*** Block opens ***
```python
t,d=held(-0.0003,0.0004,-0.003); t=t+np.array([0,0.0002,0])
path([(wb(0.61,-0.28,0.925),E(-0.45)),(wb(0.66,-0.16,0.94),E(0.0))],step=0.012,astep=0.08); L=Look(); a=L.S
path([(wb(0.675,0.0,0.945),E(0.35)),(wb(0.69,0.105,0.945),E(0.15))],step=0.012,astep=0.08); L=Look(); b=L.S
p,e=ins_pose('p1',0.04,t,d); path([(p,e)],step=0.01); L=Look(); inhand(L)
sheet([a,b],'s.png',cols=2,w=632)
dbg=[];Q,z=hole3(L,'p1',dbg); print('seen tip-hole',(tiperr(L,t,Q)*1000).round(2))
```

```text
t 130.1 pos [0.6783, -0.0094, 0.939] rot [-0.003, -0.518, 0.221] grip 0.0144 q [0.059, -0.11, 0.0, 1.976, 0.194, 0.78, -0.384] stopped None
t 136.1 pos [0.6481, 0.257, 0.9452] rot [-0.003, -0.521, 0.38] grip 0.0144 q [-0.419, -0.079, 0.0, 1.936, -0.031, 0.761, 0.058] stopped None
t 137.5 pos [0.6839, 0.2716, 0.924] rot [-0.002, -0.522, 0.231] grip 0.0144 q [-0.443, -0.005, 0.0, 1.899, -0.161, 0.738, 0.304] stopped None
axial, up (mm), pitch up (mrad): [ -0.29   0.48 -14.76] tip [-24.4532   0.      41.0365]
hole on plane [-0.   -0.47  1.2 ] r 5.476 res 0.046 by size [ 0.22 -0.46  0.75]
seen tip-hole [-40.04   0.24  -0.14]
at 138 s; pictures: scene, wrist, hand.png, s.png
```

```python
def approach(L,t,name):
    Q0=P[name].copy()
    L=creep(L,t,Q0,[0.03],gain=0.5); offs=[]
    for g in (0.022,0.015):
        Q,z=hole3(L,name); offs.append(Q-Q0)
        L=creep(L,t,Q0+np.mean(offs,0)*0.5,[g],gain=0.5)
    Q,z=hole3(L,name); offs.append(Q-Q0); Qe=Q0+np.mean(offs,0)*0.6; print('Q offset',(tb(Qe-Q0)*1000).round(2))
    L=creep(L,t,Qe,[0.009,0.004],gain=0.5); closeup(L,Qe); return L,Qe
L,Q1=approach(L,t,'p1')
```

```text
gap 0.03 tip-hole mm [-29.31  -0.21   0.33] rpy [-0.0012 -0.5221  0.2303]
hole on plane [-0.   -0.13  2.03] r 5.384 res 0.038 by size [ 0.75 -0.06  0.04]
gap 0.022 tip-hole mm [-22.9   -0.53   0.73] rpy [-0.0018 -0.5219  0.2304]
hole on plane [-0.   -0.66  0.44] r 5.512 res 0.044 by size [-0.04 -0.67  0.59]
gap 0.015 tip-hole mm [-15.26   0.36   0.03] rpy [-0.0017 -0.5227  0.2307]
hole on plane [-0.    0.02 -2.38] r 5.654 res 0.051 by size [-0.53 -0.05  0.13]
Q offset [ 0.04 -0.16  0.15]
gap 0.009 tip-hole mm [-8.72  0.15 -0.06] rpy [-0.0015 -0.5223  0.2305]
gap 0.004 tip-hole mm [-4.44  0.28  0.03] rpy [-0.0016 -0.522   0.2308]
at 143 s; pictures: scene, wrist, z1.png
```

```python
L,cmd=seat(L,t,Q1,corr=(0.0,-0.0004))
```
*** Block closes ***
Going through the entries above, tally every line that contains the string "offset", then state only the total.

2